Prep Time 15 minutes
Cook Time 40 minutes
0 minutes
Total Time 55 minutes
Servings: 4 portions
Course: Dinner, Lunch, Main Course
Cuisine: American
Calories: 350

Ingredients
  

  • 4 large bell peppers any color, firm with flat bottom, halved lengthwise and seeded
  • 1 lb lean ground turkey or ground chicken
  • 1 cup cooked quinoa fully cooked before adding to filling
  • 1/2 cup black beans rinsed and drained
  • 1/2 cup corn frozen or canned, drained
  • 1/2 cup diced onion
  • 2 garlic cloves minced
  • 15 oz tomato sauce no salt added
  • 1 tbsp chili powder
  • 1 tsp cumin
  • 1/2 tsp smoked paprika
  • 1/2 tsp oregano
  • salt and pepper to taste
  • 1/2 cup shredded cheese optional, mozzarella or cheddar, added last 5 to 10 minutes only
  • fresh cilantro or parsley optional, for garnish

Equipment

  • Large skillet
  • Baking dish
  • Aluminum foil
  • Wooden spoon

Method
 

  1. Preheat oven to 375 degrees F. Cut bell peppers in half lengthwise and remove seeds and membranes. Place cut-side up in a baking dish in a single layer.
  2. Heat a large skillet over medium heat. Add diced onion and cook for 3 to 4 minutes until softened and translucent. Add minced garlic and cook for 1 minute more, stirring constantly.
  3. Add ground turkey to the skillet. Break apart with a spoon and cook for 5 to 7 minutes until fully browned with no pink remaining.

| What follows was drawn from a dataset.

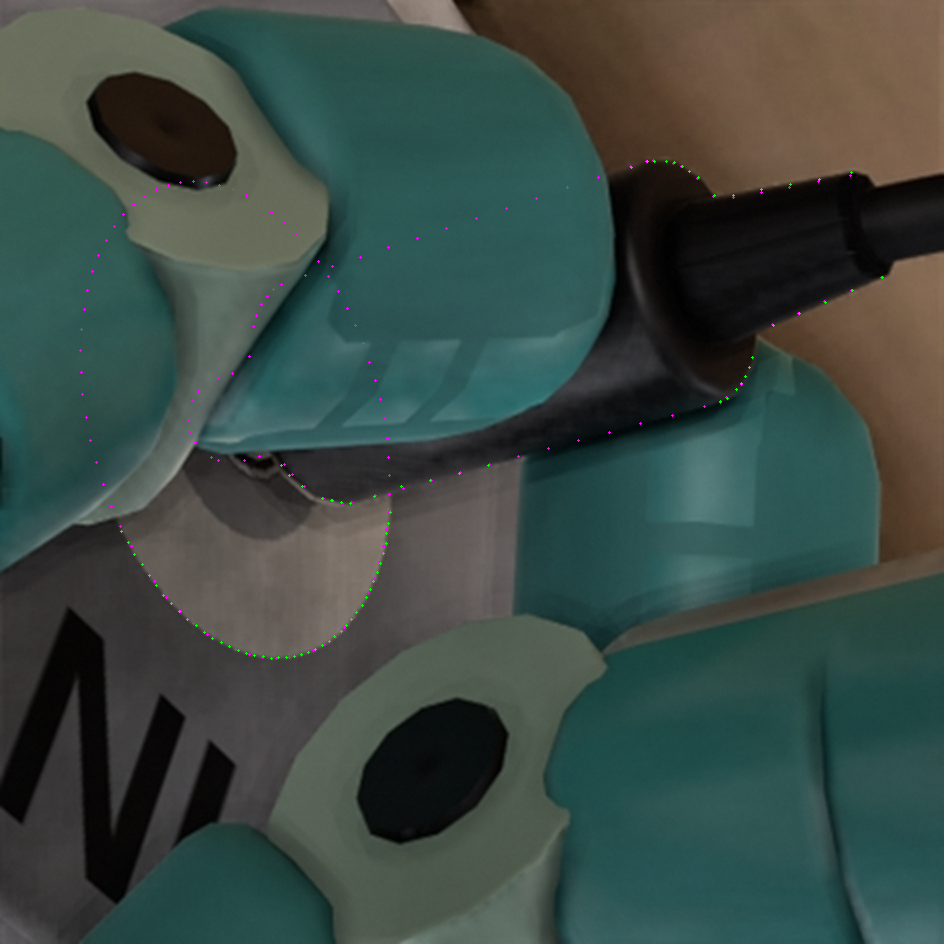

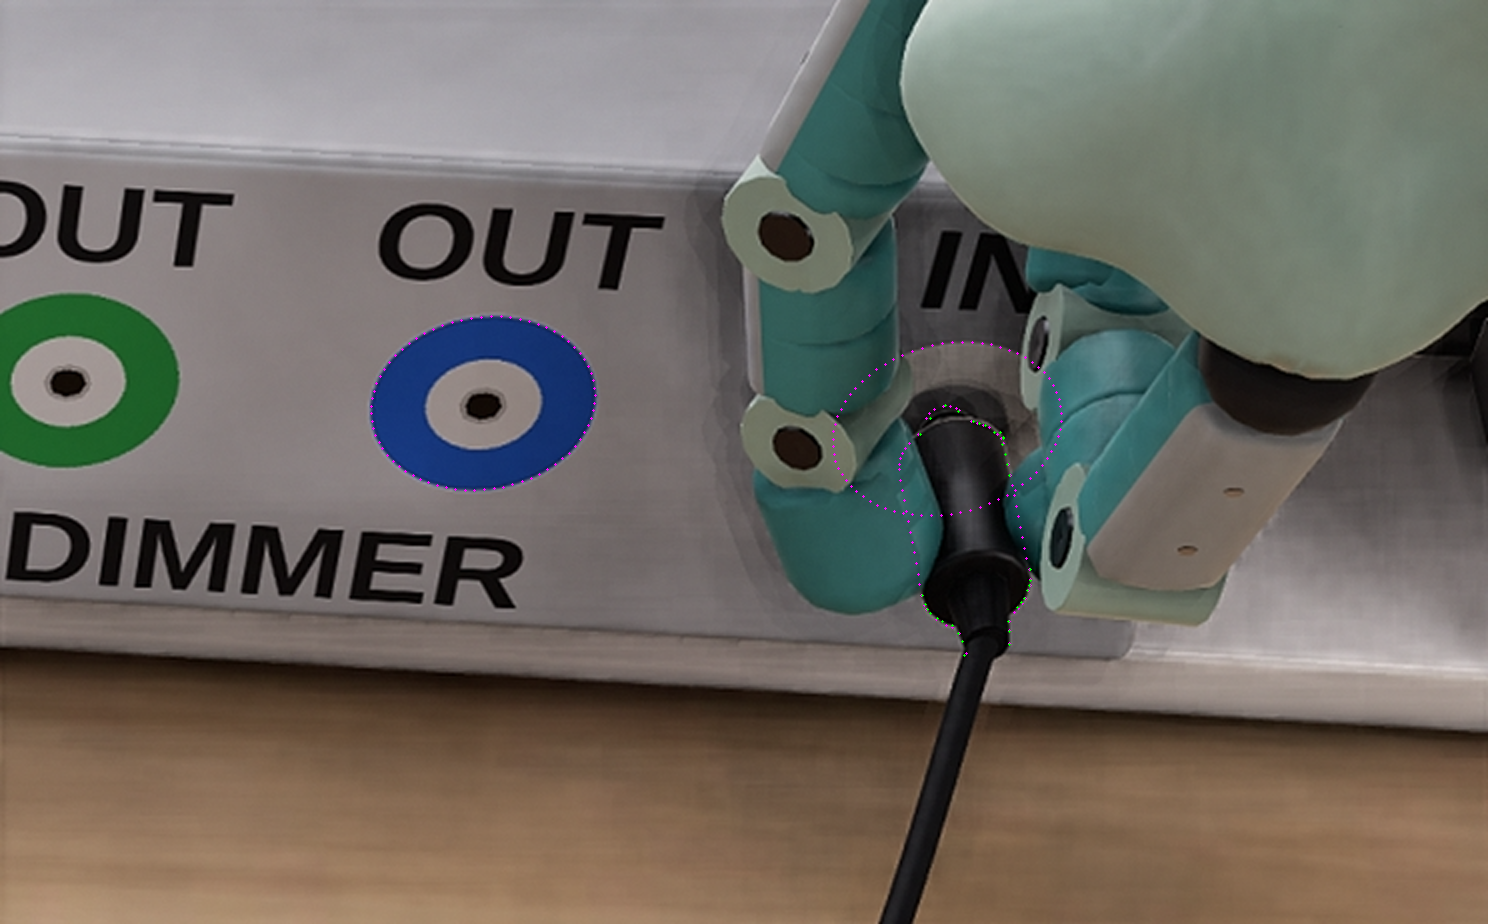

Drain any excess fat.
  4. Stir in cooked quinoa, black beans, corn, tomato sauce, chili powder, cumin, smoked paprika, oregano, salt, and pepper. Mix until fully combined and cook together for 2 minutes. Taste and adjust seasoning.
  5. Spoon filling into each bell pepper half pressing down gently to pack it in. Filling should sit slightly mounded above the rim. Cover tightly with foil and bake for 25 to 30 minutes until peppers are tender when pierced with a fork.
  6. Remove foil. If using cheese, sprinkle over each pepper and bake uncovered for 5 to 10 minutes until cheese is melted and lightly golden. Cool a few minutes before serving. Garnish with fresh cilantro or parsley if desired.

Notes

Use pre-cooked quinoa only. Red or orange bell peppers are sweetest when baked. Use no-salt-added tomato sauce for better seasoning control. Can stuff peppers up to 2 days ahead without baking and refrigerate covered. Store leftovers in fridge for up to 4 days or freeze for up to 3 months.